Dios no es excusa por Francisco Novoa Rojas Académico Facultad de Estudios Teológicos y Filosofía UCSC

 

publicado por α&Ω Marcelo Ruiz-Tagle Escobar director@eloradorilustrado.cl 

En Concepción, en los primeros días de marzo, un mal denominado predicador evangélico —con su tradicional parlante, profecías y gritos— pretendía anunciar el Evangelio de la forma más provocativa, ignorante y contraria al cristianismo. En su “prédica” decía: “Pasaba un auto, la subieron y, en cinco minutos más, la violaron, la descuartizaron y la mataron. ¿Por qué? Porque fue culpa de la mujer, no del hombre”. Luego, como si eso no fuera suficiente, continuó: “Un profesor mira por abajo, echándole un ojo. ¿Por qué pasan las violaciones? No es por culpa del profesor, es culpa de la niña que está ahí, provocando. Y uno tiene que cuidarse, hermano. Porque dice: «No ignoréis las maquinaciones del diablo»

Frente a tal aberración, cabe preguntarse si todo está permitido y cuáles son los límites de la libertad de expresión —sea religiosa, política, etcétera—. La libertad, como valor fundamental de toda democracia, implica no solo el derecho a expresarse, sino también la responsabilidad de sostener la dignidad humana y contribuir al bien común. El discurso que promueve la violencia, el odio o la cosificación de las personas se aparta de cualquier principio universal del cuidado de lo unos con los otros. Es precisamente ahí donde encontramos el límite de la libertad: en el punto en que un individuo, bajo el disfraz de la expresión personal o religiosa, niega la humanidad del otro y lo reduce a objeto.

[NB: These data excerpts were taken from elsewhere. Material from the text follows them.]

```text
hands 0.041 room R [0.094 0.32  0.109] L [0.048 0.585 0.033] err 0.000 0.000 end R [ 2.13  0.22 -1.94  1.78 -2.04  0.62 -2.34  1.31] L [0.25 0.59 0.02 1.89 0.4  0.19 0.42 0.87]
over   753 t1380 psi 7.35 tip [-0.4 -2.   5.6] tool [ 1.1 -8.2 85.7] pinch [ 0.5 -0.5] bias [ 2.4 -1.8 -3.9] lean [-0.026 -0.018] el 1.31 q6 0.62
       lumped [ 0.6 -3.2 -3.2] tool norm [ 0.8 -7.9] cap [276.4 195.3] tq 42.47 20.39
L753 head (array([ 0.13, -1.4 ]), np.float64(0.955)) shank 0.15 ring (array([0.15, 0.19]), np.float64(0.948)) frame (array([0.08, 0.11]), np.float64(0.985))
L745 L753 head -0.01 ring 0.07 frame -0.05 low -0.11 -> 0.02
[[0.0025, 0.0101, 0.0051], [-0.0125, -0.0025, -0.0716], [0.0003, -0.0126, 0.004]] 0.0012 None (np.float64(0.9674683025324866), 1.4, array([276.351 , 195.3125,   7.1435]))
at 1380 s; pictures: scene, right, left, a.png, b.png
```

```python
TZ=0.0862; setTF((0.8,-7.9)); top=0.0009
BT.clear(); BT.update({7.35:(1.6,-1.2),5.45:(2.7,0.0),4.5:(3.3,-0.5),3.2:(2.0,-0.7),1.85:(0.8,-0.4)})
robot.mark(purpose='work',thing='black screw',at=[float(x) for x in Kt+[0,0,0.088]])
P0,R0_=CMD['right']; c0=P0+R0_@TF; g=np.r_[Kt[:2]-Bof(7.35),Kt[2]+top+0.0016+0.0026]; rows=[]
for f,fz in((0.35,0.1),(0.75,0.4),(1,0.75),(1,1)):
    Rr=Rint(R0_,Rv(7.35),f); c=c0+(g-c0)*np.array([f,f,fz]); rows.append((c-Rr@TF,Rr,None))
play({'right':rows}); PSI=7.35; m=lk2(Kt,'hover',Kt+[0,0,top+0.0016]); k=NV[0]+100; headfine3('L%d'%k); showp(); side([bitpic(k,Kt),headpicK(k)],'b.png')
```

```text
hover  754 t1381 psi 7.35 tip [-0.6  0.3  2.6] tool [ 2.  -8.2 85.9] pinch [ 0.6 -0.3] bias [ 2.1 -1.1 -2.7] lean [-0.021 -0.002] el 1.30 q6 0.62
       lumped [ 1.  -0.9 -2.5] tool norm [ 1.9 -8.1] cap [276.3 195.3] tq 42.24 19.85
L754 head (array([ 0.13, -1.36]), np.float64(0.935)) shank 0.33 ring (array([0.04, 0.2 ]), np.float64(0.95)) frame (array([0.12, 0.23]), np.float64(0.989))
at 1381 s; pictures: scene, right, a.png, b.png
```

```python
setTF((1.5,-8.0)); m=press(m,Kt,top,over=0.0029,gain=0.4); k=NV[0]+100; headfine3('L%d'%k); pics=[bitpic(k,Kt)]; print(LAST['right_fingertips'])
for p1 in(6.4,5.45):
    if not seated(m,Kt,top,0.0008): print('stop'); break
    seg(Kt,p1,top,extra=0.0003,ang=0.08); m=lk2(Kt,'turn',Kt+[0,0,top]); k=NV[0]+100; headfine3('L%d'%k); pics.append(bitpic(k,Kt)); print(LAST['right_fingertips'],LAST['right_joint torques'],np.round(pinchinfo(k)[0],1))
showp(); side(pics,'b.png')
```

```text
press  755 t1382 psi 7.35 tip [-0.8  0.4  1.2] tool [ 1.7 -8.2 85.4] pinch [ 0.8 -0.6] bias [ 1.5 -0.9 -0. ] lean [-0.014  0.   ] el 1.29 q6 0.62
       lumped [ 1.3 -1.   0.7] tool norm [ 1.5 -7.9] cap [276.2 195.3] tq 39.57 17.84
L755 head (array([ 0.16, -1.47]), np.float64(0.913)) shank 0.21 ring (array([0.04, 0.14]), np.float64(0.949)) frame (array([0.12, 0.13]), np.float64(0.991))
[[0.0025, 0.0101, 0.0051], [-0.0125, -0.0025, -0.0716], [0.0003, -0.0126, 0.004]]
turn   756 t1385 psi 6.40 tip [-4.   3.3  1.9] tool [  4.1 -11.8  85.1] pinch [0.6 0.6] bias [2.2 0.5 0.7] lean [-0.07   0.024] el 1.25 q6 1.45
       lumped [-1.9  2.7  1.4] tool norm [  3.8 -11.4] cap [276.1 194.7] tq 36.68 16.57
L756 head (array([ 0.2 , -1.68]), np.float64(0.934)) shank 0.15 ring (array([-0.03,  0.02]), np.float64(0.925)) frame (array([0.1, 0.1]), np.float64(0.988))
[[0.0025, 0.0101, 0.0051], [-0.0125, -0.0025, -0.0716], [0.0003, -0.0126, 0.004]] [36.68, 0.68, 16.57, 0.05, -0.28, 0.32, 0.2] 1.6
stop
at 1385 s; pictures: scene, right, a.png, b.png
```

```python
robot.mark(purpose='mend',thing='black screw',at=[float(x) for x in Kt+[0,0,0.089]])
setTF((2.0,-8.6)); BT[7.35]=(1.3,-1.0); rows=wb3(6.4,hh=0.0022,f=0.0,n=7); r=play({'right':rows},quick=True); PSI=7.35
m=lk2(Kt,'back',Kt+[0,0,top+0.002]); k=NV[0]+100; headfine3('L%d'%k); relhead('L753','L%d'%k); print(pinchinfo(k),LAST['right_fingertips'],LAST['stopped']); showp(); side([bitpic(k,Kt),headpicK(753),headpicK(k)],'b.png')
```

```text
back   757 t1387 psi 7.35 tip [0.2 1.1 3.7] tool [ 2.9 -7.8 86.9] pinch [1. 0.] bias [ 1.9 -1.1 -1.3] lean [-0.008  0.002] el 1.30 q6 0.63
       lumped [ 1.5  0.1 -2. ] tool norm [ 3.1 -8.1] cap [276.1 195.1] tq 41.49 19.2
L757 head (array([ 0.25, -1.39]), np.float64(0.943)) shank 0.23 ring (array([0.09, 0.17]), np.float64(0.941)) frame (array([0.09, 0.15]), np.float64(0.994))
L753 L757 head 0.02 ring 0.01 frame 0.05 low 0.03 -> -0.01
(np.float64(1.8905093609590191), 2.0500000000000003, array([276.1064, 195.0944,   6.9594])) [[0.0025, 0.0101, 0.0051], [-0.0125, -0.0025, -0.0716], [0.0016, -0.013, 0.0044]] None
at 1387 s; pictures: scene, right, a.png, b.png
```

Ser duros con quienes no pretenden aportar más que discordia o violencia no es un gesto de intolerancia; más bien, es un acto de defensa de la sociedad de la cual venimos y vivimos. Callar frente a la injusticia o la agresión abierta no es neutralidad, es complicidad. Como sociedad, tenemos que distinguir con claridad el límite entre la libertad de expresarse —por polémica o incómoda que sea— y el discurso que renuncia a lo universal, al mínimo respeto que se debe a cada ser humano. Quien viola esa frontera no merece contemplación ni justificación, porque con sus palabras aniquila la libertad del otro y, con ello, la de todos nosotros.

Ahora, en forma personal y como católico, creo que hay que volver a pasar por el corazón (re-cordi) las palabras de Benedicto XVI en Deus caritas est: “No se comienza a ser cristiano por una decisión ética o una gran idea, sino por el encuentro con un acontecimiento, con una Persona, que da un nuevo horizonte a la vida y, con ello, una orientación decisiva”. El cristianismo ideológico, aquellos que “creen” a su manera, aquellos que “creen” sin vivir la sacramentalidad, aquellos que lo utilizan como estrategia social o política, son la peor traición al Rostro que dicen mirar. No es solo la hipocresía de su postura lo que los delata, sino la manera en que instrumentalizan lo sagrado para justificar sus agendas propias, quitando a la fe de su dimensión transformadora y reduciéndola a un mero objeto, sea de poder, político, etc.

Su cristianismo no es fe, es ideología. No es un recorrido de salvación, es propaganda. No es don, es instrumento de dominio. No buscan la verdad, sino su propia afirmación. No buscan el amor, sino la imposición. Se aferran a un Dios a su medida, un Dios que no incomoda, que no exige nada, que no les enfrenta con la verdad de sus actos. La fe no es un arma manipulable ni adaptable. No es un pretexto para excluir. No es un privilegio reservado a unos pocos.